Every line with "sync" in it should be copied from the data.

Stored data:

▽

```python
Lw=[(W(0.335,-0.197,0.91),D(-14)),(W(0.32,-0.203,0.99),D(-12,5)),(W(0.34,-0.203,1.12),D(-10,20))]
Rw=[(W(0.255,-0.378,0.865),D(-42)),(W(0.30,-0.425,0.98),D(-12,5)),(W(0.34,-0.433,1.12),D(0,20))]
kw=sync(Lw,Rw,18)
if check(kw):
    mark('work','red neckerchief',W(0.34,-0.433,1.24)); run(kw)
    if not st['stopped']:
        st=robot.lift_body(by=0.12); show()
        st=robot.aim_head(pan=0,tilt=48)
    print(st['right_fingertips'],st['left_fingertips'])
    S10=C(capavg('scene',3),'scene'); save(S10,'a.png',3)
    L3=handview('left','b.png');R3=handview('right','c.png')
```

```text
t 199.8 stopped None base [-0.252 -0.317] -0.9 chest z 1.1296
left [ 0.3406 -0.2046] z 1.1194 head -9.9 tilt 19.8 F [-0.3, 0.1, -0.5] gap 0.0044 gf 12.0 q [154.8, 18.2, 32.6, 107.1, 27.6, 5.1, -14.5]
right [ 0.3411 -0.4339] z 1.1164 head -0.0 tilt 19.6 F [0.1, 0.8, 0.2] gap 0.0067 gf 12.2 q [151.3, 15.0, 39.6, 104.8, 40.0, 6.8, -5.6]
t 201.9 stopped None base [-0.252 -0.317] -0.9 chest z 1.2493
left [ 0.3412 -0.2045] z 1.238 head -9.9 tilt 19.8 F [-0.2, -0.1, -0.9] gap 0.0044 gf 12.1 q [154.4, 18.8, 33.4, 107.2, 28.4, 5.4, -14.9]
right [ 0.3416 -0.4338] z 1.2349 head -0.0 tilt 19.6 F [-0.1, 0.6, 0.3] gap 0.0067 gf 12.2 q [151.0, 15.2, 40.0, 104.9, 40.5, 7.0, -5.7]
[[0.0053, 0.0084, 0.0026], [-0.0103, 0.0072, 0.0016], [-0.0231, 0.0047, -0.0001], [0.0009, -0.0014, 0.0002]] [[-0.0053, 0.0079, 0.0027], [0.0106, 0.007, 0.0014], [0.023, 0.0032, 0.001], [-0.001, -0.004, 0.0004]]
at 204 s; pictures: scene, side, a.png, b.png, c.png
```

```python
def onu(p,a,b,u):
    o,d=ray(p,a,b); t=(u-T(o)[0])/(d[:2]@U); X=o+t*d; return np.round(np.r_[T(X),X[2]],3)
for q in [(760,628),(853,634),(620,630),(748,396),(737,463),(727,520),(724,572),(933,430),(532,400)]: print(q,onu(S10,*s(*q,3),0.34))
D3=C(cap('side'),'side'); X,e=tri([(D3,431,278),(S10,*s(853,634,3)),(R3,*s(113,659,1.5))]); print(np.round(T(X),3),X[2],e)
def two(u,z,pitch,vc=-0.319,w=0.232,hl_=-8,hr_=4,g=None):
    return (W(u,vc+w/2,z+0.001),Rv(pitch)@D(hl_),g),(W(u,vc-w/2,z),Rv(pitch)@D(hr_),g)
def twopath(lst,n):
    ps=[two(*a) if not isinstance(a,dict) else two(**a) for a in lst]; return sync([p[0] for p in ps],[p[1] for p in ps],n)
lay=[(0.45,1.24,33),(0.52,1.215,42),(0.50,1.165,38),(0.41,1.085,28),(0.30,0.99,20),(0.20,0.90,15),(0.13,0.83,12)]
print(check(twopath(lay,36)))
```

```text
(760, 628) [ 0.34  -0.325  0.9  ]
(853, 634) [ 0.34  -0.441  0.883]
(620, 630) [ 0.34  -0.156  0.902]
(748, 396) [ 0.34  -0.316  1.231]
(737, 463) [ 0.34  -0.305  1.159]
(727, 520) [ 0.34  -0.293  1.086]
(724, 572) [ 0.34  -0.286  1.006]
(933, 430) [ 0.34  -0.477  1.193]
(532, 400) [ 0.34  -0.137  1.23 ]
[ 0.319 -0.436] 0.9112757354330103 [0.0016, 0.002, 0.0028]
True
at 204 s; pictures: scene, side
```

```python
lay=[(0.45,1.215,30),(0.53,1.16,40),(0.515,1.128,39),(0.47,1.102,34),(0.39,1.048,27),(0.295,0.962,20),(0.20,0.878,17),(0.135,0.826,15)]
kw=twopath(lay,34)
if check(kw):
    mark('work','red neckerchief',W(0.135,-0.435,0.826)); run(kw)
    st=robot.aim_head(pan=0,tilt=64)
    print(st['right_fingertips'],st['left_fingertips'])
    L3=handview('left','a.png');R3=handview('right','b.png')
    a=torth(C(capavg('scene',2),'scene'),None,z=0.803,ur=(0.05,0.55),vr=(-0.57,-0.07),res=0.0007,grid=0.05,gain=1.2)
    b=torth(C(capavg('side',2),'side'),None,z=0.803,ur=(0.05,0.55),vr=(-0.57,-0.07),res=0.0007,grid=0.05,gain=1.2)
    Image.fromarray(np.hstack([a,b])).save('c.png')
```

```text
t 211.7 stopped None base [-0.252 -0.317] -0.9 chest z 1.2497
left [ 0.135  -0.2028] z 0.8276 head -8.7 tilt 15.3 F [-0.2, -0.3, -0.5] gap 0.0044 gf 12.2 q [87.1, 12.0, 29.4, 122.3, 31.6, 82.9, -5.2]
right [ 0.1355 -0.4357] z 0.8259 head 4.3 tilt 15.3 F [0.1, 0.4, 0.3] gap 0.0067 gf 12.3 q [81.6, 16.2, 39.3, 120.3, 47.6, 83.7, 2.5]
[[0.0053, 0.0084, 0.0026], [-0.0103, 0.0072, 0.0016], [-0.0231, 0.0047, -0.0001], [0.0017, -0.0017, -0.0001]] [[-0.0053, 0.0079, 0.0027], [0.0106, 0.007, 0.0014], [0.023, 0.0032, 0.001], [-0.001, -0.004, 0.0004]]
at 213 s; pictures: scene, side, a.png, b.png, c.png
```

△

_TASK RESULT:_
kw=sync(Lw,Rw,18)
    ps=[two(*a) if not isinstance(a,dict) else two(**a) for a in lst]; return sync([p[0] for p in ps],[p[1] for p in ps],n)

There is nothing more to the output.